Aksaraylı Îsâ ile ilgili yapılan araştırmalara göre Aksaraylı Îsâ’ya ait olduğu düşünülen dört eser vardır: 1.Mirâciye: Süleymaniye Kütüphanesi, Laleli bölümünde 3756 numara ile kayıtlı olan yazmanın 64a-75 sayfaları arasında bulunan Mirâciye, aruzun fâʽilâtün / fâilâtün / fâilün vezniyle yazılmış mesnevi türünde bir eserdir. 341 beyit tutarında olan eser harekeli nesih ile yazılmıştır. Eserin imlası ve eserde geçen bazı Eski Türkçe kelimeler göz önünde alındığında, Mirâciye’nin XIV. yüzyılda yazıldığı düşünülmektedir. Eserde İslam’ın beş şartı, tövbe, mübarek gün ve geceler gibi dinî konularda bilgiler verilmiştir. Eserin asıl kısmını, 59. beyitten itibaren başlayan miraç hadisesi oluşturmaktadır. 2.Vefât-ı İbrahim: Aruzun fâilâtün / fâilâtün / fâilün vezniyle yazılmış olan ve farklı nüshalarda 106-114 beyit tutarında olan bu eserin on üç nüshası tespit edilmiştir. Sema Özdemir’in belirttiğine göre bu nüshalardan üç tanesinde Kırşehirli Ali, üç tanesinde Kırşehirli İsa, birinde Kayserili İsa adları yer alırken eserin altı nüshasında herhangi bir ada rastlanmamıştır. Hz. Muhamed’in oğlu İbrahim’in vefatını anlatan halk tipi dinî-destanî bir manzumedir. Hikâyede Hz. Peygamberin ümmetini oğluna tercih etmesi anlatılmıştır. 3.Dâsitân-ı İsmail: Eserin iki nüshası tespit edilmiştir. Birincisi Milli Kütüphanede 06 Mil Yz A 3881/5 arşiv numarasıyla kayıtlı olan yazmanın 62a-65b varakları arasında yer almaktadır. Aruzun fâilâtün / fâilâtün / fâilün kalıbıyla yazılan eser 90 beyitten oluşmuştur. Bu nüshada müellifin adı şiirin sonunda Aksaraylı Îsâ olarak geçmektedir. İkinci nüsha yine Millî Kütüphanede 06 Mil Yz A 6823/5 numara ile kayıtlıdır. Eser 128 beyitten oluşmaktadır ve mesnevi nazım şekliyle yazılmıştır. Bu nüshada müellifin adı belirtilmemiştir. Eser, yazmanın 17b-21b varakları arasında bulunmaktadır. Dâsitân-ı İsmail’de Hz. İbrahim ile oğlu İsmail arasındaki kurban olayı ele alınmıştır. 4.Hikâyet-i Şuhmâ: Eserin tek nüshası, Millî Kütüphanede 06 Mil Yz A 6823/2 arşiv numarasıyla da kayıtlıdır. Eserin adı yazmada Destân-ı Şuhmâ ve Hikâyet-i Şuhmâ olmak üzere iki farklı biçimde geçmektedir. Dinî ve ahlakî konulu manzum bir halk hikâyesi olan eser mesnevi tarzında yazılmıştır. Eserin müellifi 100. beyitte Aksaraylu Îsâ biçiminde geçmektedir. 103 beyitten oluşan hikâyede, Hz.
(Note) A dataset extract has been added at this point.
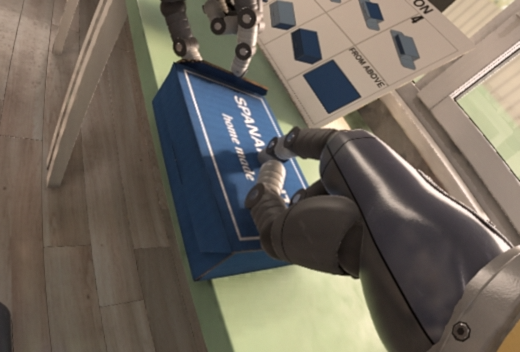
Ömer’in oğlu Şuhmâ’nın bir gün, meclisten çıktıktan sonra bir Yahudi’yle karşılaşması ve daha sonra gelişen olaylar anlatılmıştır.

KAYNAKÇA

  • Bulut, T., K. (2020). “Eski Anadolu Türkçesi Dönemine Ait Bir Eser: Aksaraylı Îsâ, Destân-ı İsmâîl”. Journal of Old Turkic Studies (Cilt: 4 Sayı: 2): 306-375.
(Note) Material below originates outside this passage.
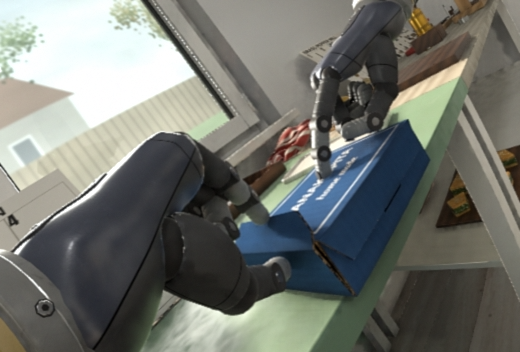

  • Güneş, İ. (2018). “Aksaraylı Îsâ’nın Dâsitân-ı İsmail Adlı Eseri”. III. Uluslararası Kültür ve Medeniyet Kongresi.
  • Kocatürk, V., M. (1964). Türk Edebiyatı Tarihi. Ankara: Edebiyat Yayınevi.
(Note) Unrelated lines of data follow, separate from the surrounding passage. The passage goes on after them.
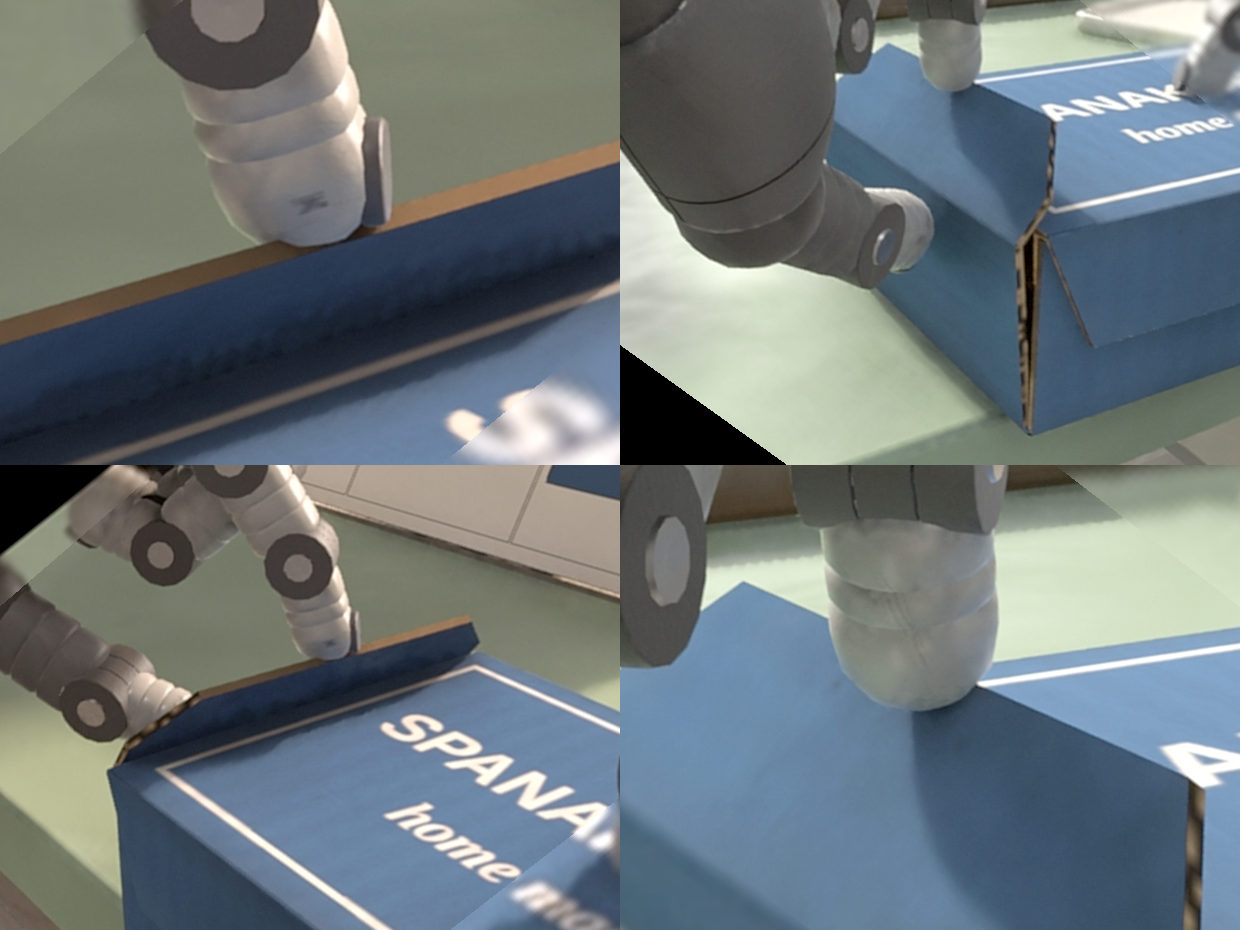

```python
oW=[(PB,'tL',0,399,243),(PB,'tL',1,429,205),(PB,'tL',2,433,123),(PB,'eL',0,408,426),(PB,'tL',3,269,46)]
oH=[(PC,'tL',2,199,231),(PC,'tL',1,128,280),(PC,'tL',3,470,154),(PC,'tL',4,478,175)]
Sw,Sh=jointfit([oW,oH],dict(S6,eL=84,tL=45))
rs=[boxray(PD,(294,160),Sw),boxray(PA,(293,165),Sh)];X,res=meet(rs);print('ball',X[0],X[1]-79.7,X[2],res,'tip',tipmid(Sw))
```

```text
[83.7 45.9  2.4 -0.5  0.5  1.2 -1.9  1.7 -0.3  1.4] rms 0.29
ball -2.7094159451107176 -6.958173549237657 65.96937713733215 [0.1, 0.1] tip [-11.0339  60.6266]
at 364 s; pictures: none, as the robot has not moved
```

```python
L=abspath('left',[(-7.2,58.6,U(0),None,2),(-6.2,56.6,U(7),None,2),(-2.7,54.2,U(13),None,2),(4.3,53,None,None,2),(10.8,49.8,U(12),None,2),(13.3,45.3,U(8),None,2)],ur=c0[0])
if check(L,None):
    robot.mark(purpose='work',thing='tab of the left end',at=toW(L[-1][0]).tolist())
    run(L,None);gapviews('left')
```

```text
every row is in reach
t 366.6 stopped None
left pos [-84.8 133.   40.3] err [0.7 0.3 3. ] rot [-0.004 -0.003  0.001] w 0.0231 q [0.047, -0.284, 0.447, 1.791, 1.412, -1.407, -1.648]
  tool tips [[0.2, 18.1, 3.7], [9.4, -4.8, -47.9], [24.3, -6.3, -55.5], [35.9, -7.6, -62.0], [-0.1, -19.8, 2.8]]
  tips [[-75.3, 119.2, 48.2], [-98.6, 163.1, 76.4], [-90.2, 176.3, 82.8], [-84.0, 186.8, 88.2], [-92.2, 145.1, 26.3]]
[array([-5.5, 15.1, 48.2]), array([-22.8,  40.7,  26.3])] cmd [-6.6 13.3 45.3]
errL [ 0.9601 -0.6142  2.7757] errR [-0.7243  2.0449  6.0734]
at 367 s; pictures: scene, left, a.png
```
  • Konyalı, İ., H. (1974). Abideleri ve Kitabeleri İle Aksaray Tarihi. İstanbul.
  • Korkmaz, Ş. (2020). “Eski Anadolu Türkçesi Dönemine Ait Bir Hikâye: Aksaraylı Îsâ: Hikâyet-i Şuhmâ”. Journal of Old Turkic Studies (Cilt: 4 Sayı: 1): 98-151.
  • Mazıoğlu, H. (1982). Türk Edebiyatı, eski. Türk Ansiklopedisi. (Cilt. 32, s. 80-134).  MEB Yay.
  • Özdemir, S. (1996). “Aksaraylı İsa’nın Mi’raciye’si”. Yüksek Lisans Tezi. İstanbul: Marmara Üniversitesi.

Madde Yazım Bilgileri
Yazar: Dr. Öğr. Üyesi İsmail GÜNEŞ

Anahtar Kelimeler: Aksaray, Şair, İsa.